Du Toit doesn't name Cory Maye, but he appears to be inspired by that catastrophe. Thanks to Radley Balko's later reserach, however, we now know that the enforcers did have a warrant to search Maye's duplex unit.
But the warrant -- though it might be typical of drug-war boilerplate warrants today -- is a piece of incredibly sloppy, meaningless junk.
The warrant and its allegedly supporting affidavit (both pdfs):
This isn't a constitutional search warrant or affidavit. This is a parody of the sort of warrant the Fourth Amendment is supposed to ensure. This is a warrant based on air and guesswork, supported by nothing except more air and guesswork.

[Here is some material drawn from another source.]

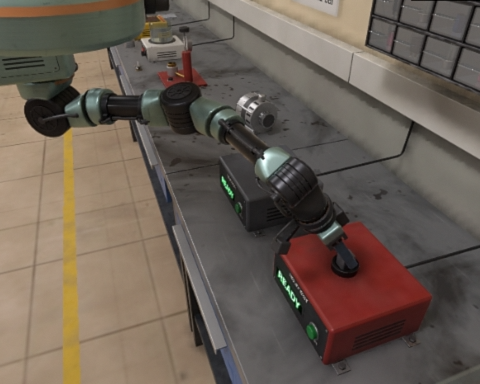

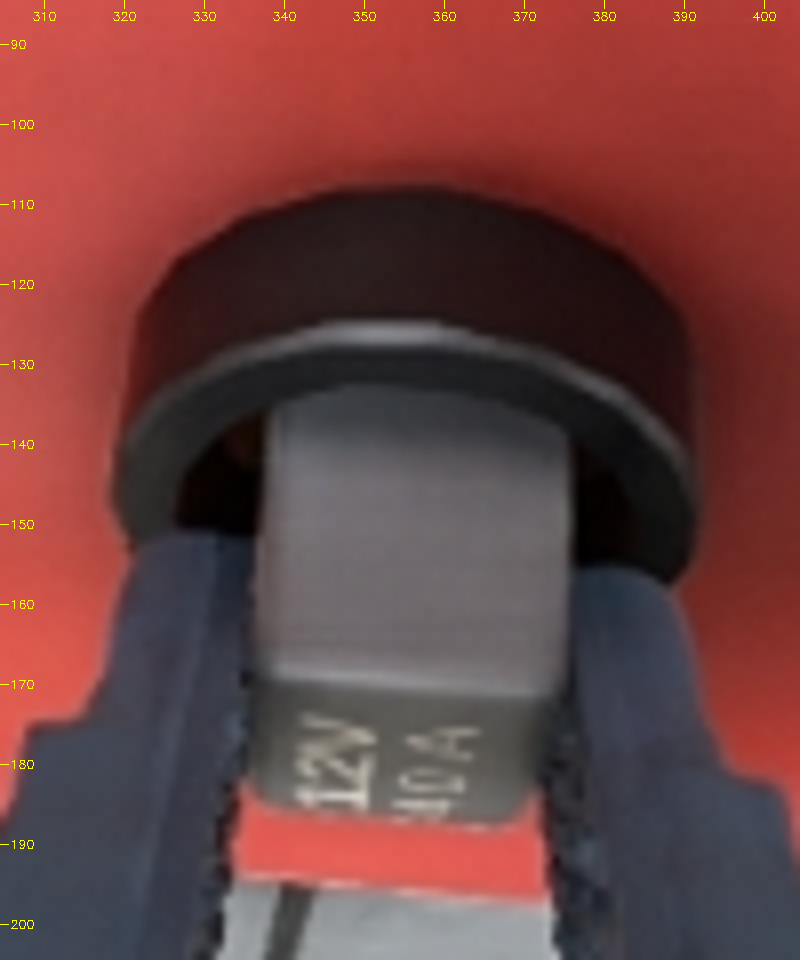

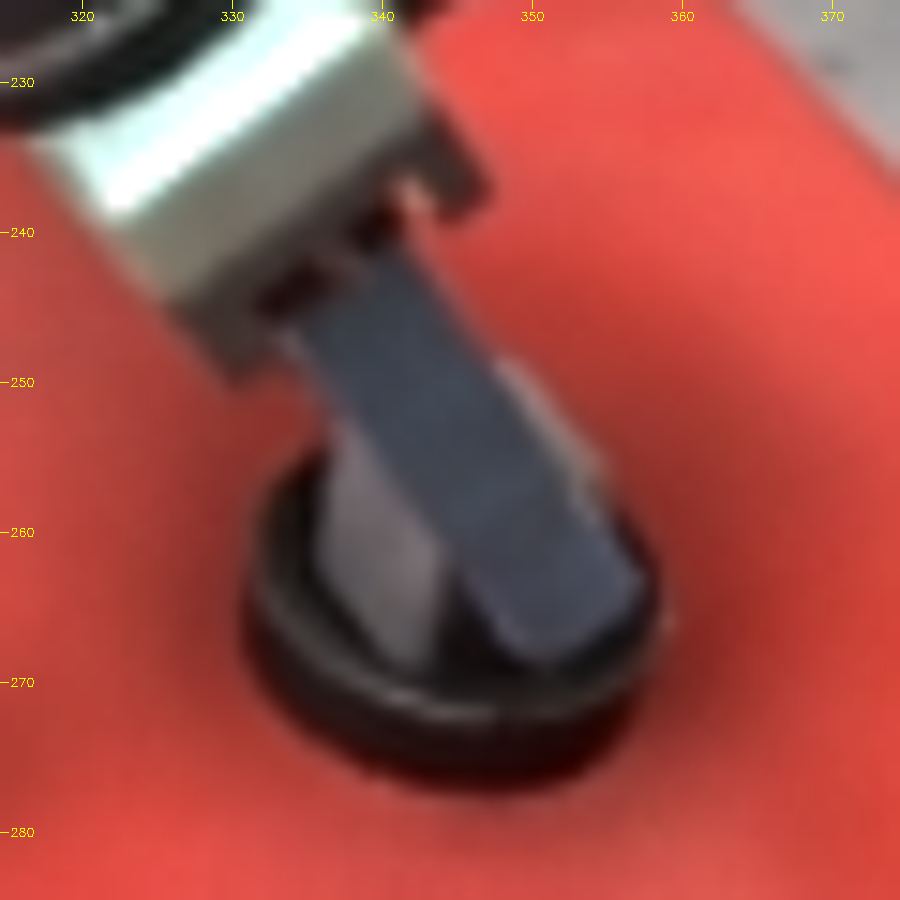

And yet, today, faux warrants like this one are commonly being used not to justify polite searches, but to justify terrorizing Nazi-stormtrooper raids on anyone some police officer decides to target for any unsupported reason. Does this make any sense to anyone with a brain, an ounce of caution, or a concept of justice?
Du Toit is correct: extraordinary tactics require extraordinary care and preparation.
And when police soldiers crash into residences with so little care for the Fourth Amendment, for property rights, for genuine investigation, for the lives of innocents, and even for the lives of their fellow officers, they do indeed deserve to be shot as burglars. Because burglars and potential murderers is all they are. In fact, they're worse than freelance street criminals, because they use the power of the state to justify and back their crimes.
Criminologist Peter Kraska was also correct in an interview he gave me. He said that SWAT raids are being used as a "crude investigative tool" aimed at finding "drugs, money, or guns" that the police could once only have found by patient, methodical investigation. Now it's just, "Hey, there might be some dope or some forfeitable assets in there. You never know. Let's break down the door and see!"
SWAT tactics were developed to be used in truly extraordinary circumstances: hostage takings, barricaded (violent) suspects, terrorist incidents. SWAT teams are still sold to the duped and tax-paying public on that basis. But it's BS. When police soldiers conduct approximately 40,000 paramilitary raids against U.S. citizens each year and 80 percent of those are to serve routine drug-war search warrants, we're not only being duped. We're being ruled by stormtroopers.
I could herald SWAT officers who used extraordinary skills and training against extraordinary villains, thus ending immediately life-threatening crimes and saving lives. But the only people who crash into homes in the middle of the night on flimsy to non-existent justification are violent criminals.